Clovis-Curry County Chamber of Commerce Executive Director Ernie Kos had a different concept. A pioneer woman, she said, was somebody who made their biscuits from scratch.

From scratch biscuits were prepped by civic center staff, along with eggs, potatoes with a hint of spice, gravy, sausage and bacon, taken in buffet style in the main banquet room’s northwest corner as the Curry County Outlaws band played in the room’s northeast corner.

The event also included Kyla Myers performing her poem, “So God Made a Cowboy.” Myers, a native of Clovis, wrote the poem last year as part of her winning campaign for Miss Rodeo New Mexico Teen. This year, it was chosen as the theme for the week-long Pioneer Days celebration.

Myers, now attending New Mexico State University, introduced the numerous other queens and royalty hopefuls before insisting Wilma Fulgham come up as well.

Fulgham, Miss Rodeo New Mexico in 1950, now operates the annual pageant from Clovis.

“We are always asked why we have the rodeo pageant in Clovis, instead of Albuquerque or a bigger city,” Fulgham said. “There is no other place, as far as I’m concerned, because we have such great community support. It’s just, to me, a no-brainer.”

Near the end of the breakfast, Courtney Bailey of the Chamber of Commerce went from table to table, letting pioneer women speak about their upbringing in the area.

Included in the interview portion was Irene Willis, who lives 1.5 miles east of Grady in the only home she’s ever known.

“My granddaddy, James Allen Willis, bought the homestead in 1909. My daddy was born there in 1912, and he died there in 1982. I was born there in 1941, and I still live there.”

Willis attended school at Ranchvale until it combined with the Clovis district, and she spent her final three years at Clovis High School before graduating in 1960. The school was then at the current location for the Clovis-Carver Public Library.

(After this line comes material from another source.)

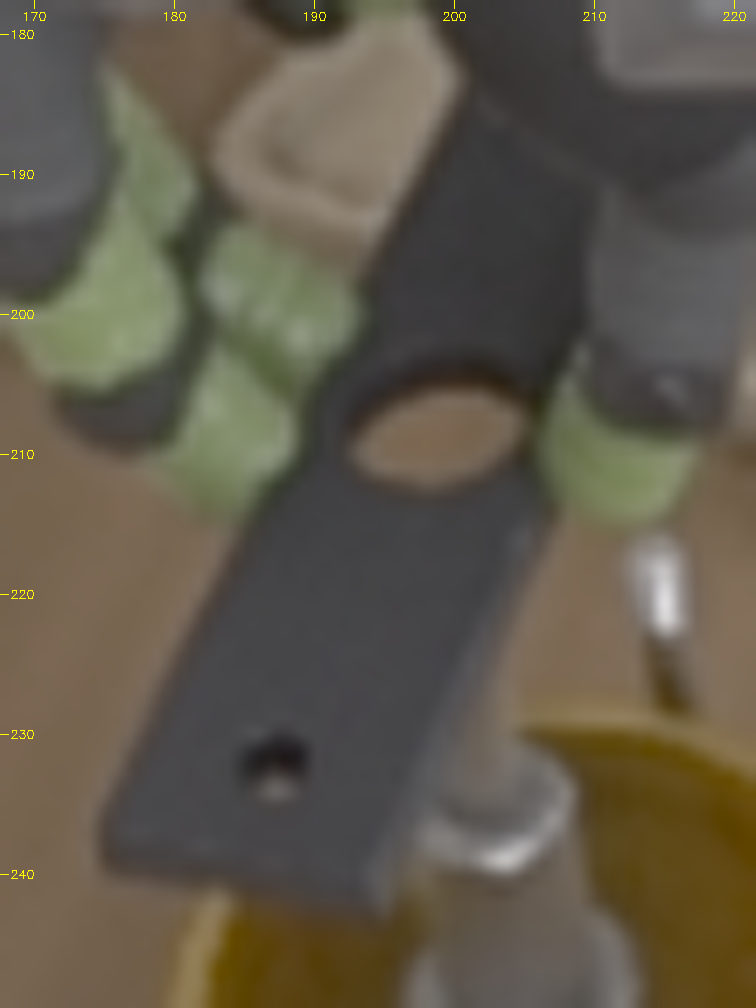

Willis worked for 33 years as a hospital cook, starting at the former hospital at 1200 Thornton and retiring in 2011 at Plains Regional Medical Center.

A brief speech was given from Hank Baskett Jr., who is retiring from the Oasis Children’s Advocacy Center. Baskett was considered an honorary pioneer, even though he came to Clovis on a military assignment.

“”I arrived here in 1974,” Baskett said. “My heavenly father was punishing me for all I had done wrong. Sweetest punishment I ever received.”